A man entered a dentist’s clinic and sat down to have his teeth fixed. “I can feel a huge cavity with my tongue,” he said. The dentist examined the man’s teeth and said, “It’ll only be a small filling.” “But why does it feel so large?” asked the patient.
“Just the natural tendency of the tongue to exaggerate,” replied the dentist with a twinkle in his eye. A woman said to a preacher, “I have a habit that I know is hurting my life – the habit of exaggeration. I start to tell something and I go on and on enlarging the story. People suspect it’s not true, and they lose confidence in me. I’m trying to get over it. Could you help me?”
“Let’s pray over it,” said the preacher. She prayed, “Lord, You know I have this habit of exaggeration…” At this point the preacher interrupted, “Call it lying and you may get over it!” The woman was deeply convicted and realized immediately how wrong her habit was.
We often excuse our pet habits by giving them acceptable names. Our bad temper we call ‘nerves; our untruthfulness, ‘exaggeration’; our dishonesty we can ‘good business’. If we don’t want to be another liar, we need to overcome these habits, bring them out into the open, call them honestly by name and sincerely try to change ourselves.
A friend of mine, staying out in the countryside called me recently to tell me that along with his pack of dogs, he was also keeping a baby fox. “Be careful,” I said, as I put down the phone and remembered a story: A family found a wolf cub in the forest and decided to rear it in their home along with their baby son. The cub and the little boy grew up together and became playmates and friends. One day the mother who was washing clothes beside a nearby stream found her child nowhere nearby.
She called his name, but here was no answer nor sign of the now fully grown wolf. Alarmed the mother ran all over the place calling out to her little boy.

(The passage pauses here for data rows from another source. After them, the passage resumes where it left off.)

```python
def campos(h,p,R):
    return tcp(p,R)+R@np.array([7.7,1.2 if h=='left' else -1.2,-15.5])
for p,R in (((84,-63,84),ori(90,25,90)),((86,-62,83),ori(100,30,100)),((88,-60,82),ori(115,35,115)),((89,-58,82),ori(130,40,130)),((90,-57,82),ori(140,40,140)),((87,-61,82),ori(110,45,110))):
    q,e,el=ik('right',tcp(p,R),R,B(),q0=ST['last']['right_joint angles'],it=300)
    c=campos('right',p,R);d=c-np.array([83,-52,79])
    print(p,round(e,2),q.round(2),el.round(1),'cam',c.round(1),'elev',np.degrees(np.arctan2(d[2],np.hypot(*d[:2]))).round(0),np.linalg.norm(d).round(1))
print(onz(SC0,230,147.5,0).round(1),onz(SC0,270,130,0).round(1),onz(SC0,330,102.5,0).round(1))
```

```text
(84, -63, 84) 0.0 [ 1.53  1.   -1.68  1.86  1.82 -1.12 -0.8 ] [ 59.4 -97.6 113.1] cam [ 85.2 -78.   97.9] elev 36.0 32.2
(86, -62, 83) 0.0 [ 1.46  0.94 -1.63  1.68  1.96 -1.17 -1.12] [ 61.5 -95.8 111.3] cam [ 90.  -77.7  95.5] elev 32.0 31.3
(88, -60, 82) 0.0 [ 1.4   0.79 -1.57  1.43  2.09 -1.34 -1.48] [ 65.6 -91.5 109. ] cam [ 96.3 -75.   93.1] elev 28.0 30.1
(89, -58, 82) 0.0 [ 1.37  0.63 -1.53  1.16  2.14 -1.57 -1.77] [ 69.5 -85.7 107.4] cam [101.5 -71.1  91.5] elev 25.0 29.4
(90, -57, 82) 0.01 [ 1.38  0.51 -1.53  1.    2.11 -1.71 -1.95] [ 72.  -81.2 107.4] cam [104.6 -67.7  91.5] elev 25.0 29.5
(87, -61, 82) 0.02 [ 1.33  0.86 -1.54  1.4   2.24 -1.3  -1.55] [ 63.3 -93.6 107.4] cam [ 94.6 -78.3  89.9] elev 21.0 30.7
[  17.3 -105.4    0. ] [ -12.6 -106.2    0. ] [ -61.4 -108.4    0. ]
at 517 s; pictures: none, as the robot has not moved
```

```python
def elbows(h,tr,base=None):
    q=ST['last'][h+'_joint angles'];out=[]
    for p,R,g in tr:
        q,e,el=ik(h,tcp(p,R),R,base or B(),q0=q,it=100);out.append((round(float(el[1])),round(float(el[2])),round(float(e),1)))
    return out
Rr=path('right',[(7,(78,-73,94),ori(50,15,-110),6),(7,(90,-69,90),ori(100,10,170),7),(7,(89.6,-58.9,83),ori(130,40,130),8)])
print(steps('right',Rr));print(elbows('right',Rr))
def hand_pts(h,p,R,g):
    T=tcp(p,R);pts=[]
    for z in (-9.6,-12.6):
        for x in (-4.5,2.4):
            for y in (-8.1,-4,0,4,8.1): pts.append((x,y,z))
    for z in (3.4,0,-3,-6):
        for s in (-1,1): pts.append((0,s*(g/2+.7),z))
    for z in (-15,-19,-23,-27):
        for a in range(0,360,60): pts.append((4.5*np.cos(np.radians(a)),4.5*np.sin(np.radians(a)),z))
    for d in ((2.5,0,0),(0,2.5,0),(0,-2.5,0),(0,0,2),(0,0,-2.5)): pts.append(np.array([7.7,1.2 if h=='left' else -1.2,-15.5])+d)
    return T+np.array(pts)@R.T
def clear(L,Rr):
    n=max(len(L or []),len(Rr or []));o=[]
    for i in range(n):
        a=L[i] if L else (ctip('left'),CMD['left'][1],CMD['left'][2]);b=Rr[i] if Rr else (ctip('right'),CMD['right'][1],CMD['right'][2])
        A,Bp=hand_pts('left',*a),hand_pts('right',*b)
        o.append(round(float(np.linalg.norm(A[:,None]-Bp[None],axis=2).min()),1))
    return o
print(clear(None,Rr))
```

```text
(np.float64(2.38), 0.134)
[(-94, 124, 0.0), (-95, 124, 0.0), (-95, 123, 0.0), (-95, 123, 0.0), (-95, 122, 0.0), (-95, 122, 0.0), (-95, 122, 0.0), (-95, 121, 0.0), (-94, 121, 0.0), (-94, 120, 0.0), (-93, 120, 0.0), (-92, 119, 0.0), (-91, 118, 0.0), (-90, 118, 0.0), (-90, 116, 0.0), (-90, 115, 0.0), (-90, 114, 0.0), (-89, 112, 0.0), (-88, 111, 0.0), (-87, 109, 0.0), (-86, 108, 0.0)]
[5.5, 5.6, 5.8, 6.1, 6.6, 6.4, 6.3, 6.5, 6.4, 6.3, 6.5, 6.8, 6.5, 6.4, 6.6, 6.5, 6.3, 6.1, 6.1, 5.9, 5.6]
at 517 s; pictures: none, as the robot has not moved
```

Only silence greeted her. Frantically the woman dashed into the forest. There she found her child. But it was too late, the youngster had been killed by the wolf. Heartbroken she picked up his lifeless body, drew him close to her heart and carried him home, crying bitterly.
Exaggeration is a wolf. First you enjoy playing with it, nuzzling yourself in its seductive fur. It looks so innocent and harmless, yet surely but slowly it grows till one day with vampire like snarl and a roar it fells you and makes you another victim. Exaggerations, twists and outright lies, Define the words of fools; But those who follow truth will have, A life, where wisdom rules.